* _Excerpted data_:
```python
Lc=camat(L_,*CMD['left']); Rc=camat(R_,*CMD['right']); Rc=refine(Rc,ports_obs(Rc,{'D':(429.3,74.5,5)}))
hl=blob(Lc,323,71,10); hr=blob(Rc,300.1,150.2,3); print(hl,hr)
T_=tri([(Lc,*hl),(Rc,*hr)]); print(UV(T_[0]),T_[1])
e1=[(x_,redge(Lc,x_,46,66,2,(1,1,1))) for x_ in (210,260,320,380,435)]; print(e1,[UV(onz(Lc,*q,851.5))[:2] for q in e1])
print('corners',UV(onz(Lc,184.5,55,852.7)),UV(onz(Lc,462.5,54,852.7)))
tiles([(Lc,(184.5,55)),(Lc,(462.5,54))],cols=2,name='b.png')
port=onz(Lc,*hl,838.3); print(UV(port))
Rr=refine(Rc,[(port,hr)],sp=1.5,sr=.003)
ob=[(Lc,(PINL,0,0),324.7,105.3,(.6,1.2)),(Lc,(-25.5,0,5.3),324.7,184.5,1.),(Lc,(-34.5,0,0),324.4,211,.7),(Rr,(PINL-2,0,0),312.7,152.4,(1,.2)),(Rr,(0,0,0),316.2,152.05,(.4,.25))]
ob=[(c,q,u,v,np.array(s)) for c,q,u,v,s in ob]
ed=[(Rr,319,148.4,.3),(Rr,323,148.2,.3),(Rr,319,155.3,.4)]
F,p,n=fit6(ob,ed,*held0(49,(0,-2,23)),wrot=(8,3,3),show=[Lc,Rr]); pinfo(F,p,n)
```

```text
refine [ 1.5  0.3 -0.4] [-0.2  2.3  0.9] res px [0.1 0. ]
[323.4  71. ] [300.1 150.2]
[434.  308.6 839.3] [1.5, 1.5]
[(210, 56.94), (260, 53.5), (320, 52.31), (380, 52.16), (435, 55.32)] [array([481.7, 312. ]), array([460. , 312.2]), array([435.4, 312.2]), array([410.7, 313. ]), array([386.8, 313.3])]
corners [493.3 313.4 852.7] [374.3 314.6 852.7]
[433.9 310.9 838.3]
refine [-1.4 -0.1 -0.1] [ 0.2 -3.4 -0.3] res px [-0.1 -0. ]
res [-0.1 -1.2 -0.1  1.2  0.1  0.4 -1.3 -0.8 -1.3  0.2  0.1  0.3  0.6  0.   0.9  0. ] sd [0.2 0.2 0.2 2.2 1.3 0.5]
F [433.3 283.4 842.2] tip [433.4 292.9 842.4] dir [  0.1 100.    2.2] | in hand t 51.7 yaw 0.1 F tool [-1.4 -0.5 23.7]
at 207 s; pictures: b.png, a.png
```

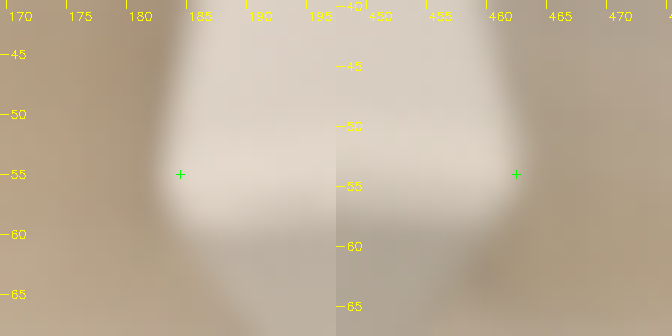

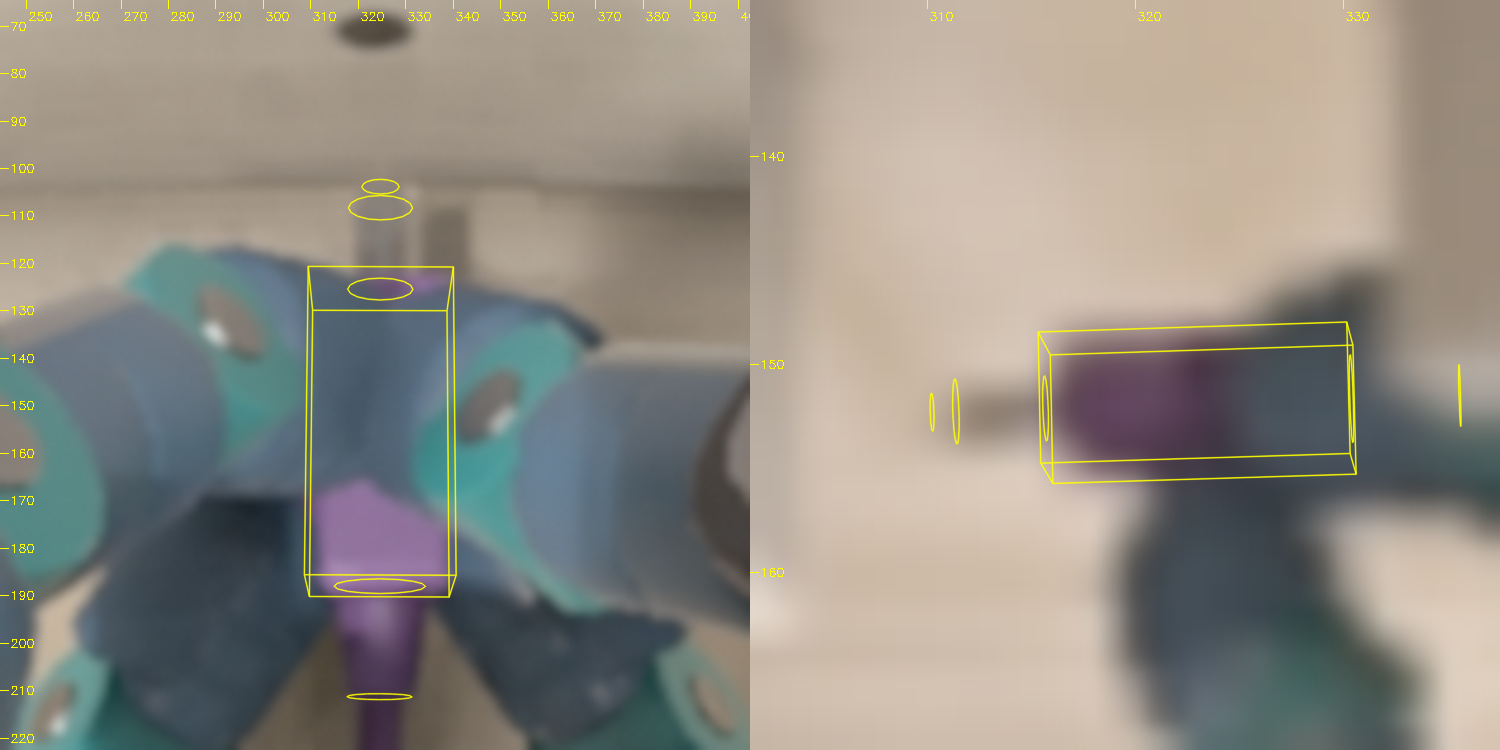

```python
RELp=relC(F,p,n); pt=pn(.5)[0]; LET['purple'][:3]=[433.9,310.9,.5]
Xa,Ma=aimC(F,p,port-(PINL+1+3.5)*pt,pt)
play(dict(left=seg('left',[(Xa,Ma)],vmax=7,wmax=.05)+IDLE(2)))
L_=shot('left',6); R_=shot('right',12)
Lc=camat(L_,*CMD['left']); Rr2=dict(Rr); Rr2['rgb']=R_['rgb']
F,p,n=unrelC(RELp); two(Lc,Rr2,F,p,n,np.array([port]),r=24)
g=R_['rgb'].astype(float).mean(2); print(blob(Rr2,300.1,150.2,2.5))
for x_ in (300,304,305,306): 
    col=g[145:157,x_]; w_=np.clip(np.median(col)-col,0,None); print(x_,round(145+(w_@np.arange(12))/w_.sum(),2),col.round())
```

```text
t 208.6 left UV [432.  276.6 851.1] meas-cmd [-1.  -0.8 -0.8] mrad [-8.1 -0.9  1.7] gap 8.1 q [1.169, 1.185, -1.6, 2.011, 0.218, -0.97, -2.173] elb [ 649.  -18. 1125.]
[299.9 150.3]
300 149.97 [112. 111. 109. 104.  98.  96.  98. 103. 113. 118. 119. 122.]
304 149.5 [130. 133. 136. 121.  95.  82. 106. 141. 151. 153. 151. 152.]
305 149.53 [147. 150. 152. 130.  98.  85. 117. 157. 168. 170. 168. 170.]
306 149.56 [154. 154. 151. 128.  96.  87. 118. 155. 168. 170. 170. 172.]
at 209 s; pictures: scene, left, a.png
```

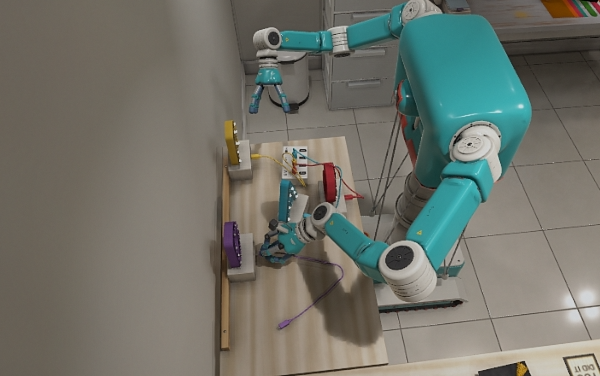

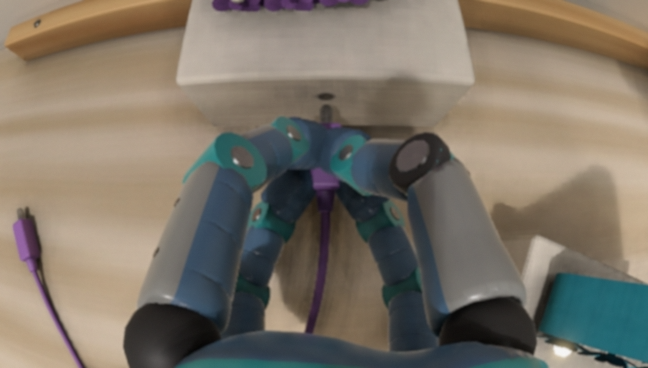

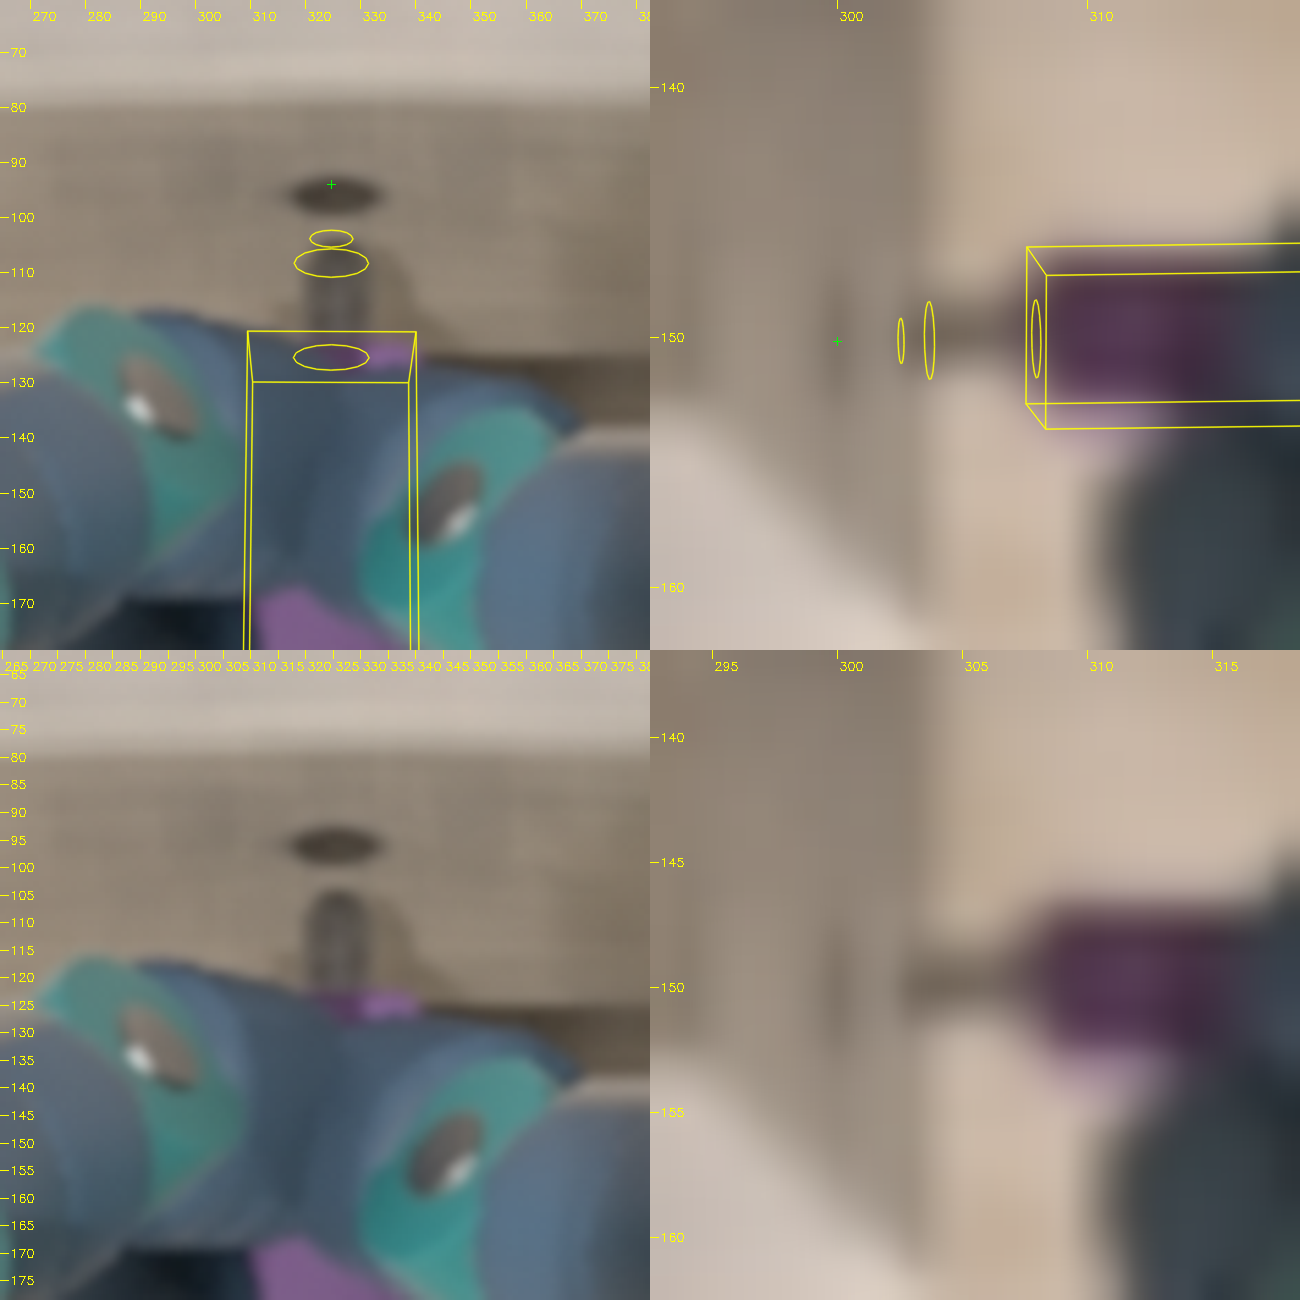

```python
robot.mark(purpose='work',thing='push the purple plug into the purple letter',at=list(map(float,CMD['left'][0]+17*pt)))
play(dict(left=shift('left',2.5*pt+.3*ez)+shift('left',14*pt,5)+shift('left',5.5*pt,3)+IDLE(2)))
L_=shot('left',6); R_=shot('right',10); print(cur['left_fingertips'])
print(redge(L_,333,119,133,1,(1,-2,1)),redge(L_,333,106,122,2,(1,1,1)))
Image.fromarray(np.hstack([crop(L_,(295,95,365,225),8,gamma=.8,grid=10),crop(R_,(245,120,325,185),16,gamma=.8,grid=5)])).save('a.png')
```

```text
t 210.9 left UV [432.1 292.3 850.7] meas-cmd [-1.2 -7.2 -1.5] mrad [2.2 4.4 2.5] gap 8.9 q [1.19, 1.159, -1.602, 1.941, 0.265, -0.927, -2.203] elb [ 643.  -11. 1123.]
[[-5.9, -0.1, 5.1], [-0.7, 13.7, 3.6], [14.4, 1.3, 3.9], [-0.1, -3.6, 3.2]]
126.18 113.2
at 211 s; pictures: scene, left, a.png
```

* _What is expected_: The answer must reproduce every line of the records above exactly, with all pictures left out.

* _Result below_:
```python
Lc=camat(L_,*CMD['left']); Rc=camat(R_,*CMD['right']); Rc=refine(Rc,ports_obs(Rc,{'D':(429.3,74.5,5)}))
hl=blob(Lc,323,71,10); hr=blob(Rc,300.1,150.2,3); print(hl,hr)
T_=tri([(Lc,*hl),(Rc,*hr)]); print(UV(T_[0]),T_[1])
e1=[(x_,redge(Lc,x_,46,66,2,(1,1,1))) for x_ in (210,260,320,380,435)]; print(e1,[UV(onz(Lc,*q,851.5))[:2] for q in e1])
print('corners',UV(onz(Lc,184.5,55,852.7)),UV(onz(Lc,462.5,54,852.7)))
tiles([(Lc,(184.5,55)),(Lc,(462.5,54))],cols=2,name='b.png')
port=onz(Lc,*hl,838.3); print(UV(port))
Rr=refine(Rc,[(port,hr)],sp=1.5,sr=.003)
ob=[(Lc,(PINL,0,0),324.7,105.3,(.6,1.2)),(Lc,(-25.5,0,5.3),324.7,184.5,1.),(Lc,(-34.5,0,0),324.4,211,.7),(Rr,(PINL-2,0,0),312.7,152.4,(1,.2)),(Rr,(0,0,0),316.2,152.05,(.4,.25))]
ob=[(c,q,u,v,np.array(s)) for c,q,u,v,s in ob]
ed=[(Rr,319,148.4,.3),(Rr,323,148.2,.3),(Rr,319,155.3,.4)]
F,p,n=fit6(ob,ed,*held0(49,(0,-2,23)),wrot=(8,3,3),show=[Lc,Rr]); pinfo(F,p,n)
```

```text
refine [ 1.5  0.3 -0.4] [-0.2  2.3  0.9] res px [0.1 0. ]
[323.4  71. ] [300.1 150.2]
[434.  308.6 839.3] [1.5, 1.5]
[(210, 56.94), (260, 53.5), (320, 52.31), (380, 52.16), (435, 55.32)] [array([481.7, 312. ]), array([460. , 312.2]), array([435.4, 312.2]), array([410.7, 313. ]), array([386.8, 313.3])]
corners [493.3 313.4 852.7] [374.3 314.6 852.7]
[433.9 310.9 838.3]
refine [-1.4 -0.1 -0.1] [ 0.2 -3.4 -0.3] res px [-0.1 -0. ]
res [-0.1 -1.2 -0.1  1.2  0.1  0.4 -1.3 -0.8 -1.3  0.2  0.1  0.3  0.6  0.   0.9  0. ] sd [0.2 0.2 0.2 2.2 1.3 0.5]
F [433.3 283.4 842.2] tip [433.4 292.9 842.4] dir [  0.1 100.    2.2] | in hand t 51.7 yaw 0.1 F tool [-1.4 -0.5 23.7]
at 207 s; pictures: b.png, a.png
```



```python
RELp=relC(F,p,n); pt=pn(.5)[0]; LET['purple'][:3]=[433.9,310.9,.5]
Xa,Ma=aimC(F,p,port-(PINL+1+3.5)*pt,pt)
play(dict(left=seg('left',[(Xa,Ma)],vmax=7,wmax=.05)+IDLE(2)))
L_=shot('left',6); R_=shot('right',12)
Lc=camat(L_,*CMD['left']); Rr2=dict(Rr); Rr2['rgb']=R_['rgb']
F,p,n=unrelC(RELp); two(Lc,Rr2,F,p,n,np.array([port]),r=24)
g=R_['rgb'].astype(float).mean(2); print(blob(Rr2,300.1,150.2,2.5))
for x_ in (300,304,305,306): 
    col=g[145:157,x_]; w_=np.clip(np.median(col)-col,0,None); print(x_,round(145+(w_@np.arange(12))/w_.sum(),2),col.round())
```

```text
t 208.6 left UV [432.  276.6 851.1] meas-cmd [-1.  -0.8 -0.8] mrad [-8.1 -0.9  1.7] gap 8.1 q [1.169, 1.185, -1.6, 2.011, 0.218, -0.97, -2.173] elb [ 649.  -18. 1125.]
[299.9 150.3]
300 149.97 [112. 111. 109. 104.  98.  96.  98. 103. 113. 118. 119. 122.]
304 149.5 [130. 133. 136. 121.  95.  82. 106. 141. 151. 153. 151. 152.]
305 149.53 [147. 150. 152. 130.  98.  85. 117. 157. 168. 170. 168. 170.]
306 149.56 [154. 154. 151. 128.  96.  87. 118. 155. 168. 170. 170. 172.]
at 209 s; pictures: scene, left, a.png
```




```python
robot.mark(purpose='work',thing='push the purple plug into the purple letter',at=list(map(float,CMD['left'][0]+17*pt)))
play(dict(left=shift('left',2.5*pt+.3*ez)+shift('left',14*pt,5)+shift('left',5.5*pt,3)+IDLE(2)))
L_=shot('left',6); R_=shot('right',10); print(cur['left_fingertips'])
print(redge(L_,333,119,133,1,(1,-2,1)),redge(L_,333,106,122,2,(1,1,1)))
Image.fromarray(np.hstack([crop(L_,(295,95,365,225),8,gamma=.8,grid=10),crop(R_,(245,120,325,185),16,gamma=.8,grid=5)])).save('a.png')
```

```text
t 210.9 left UV [432.1 292.3 850.7] meas-cmd [-1.2 -7.2 -1.5] mrad [2.2 4.4 2.5] gap 8.9 q [1.19, 1.159, -1.602, 1.941, 0.265, -0.927, -2.203] elb [ 643.  -11. 1123.]
[[-5.9, -0.1, 5.1], [-0.7, 13.7, 3.6], [14.4, 1.3, 3.9], [-0.1, -3.6, 3.2]]
126.18 113.2
at 211 s; pictures: scene, left, a.png
```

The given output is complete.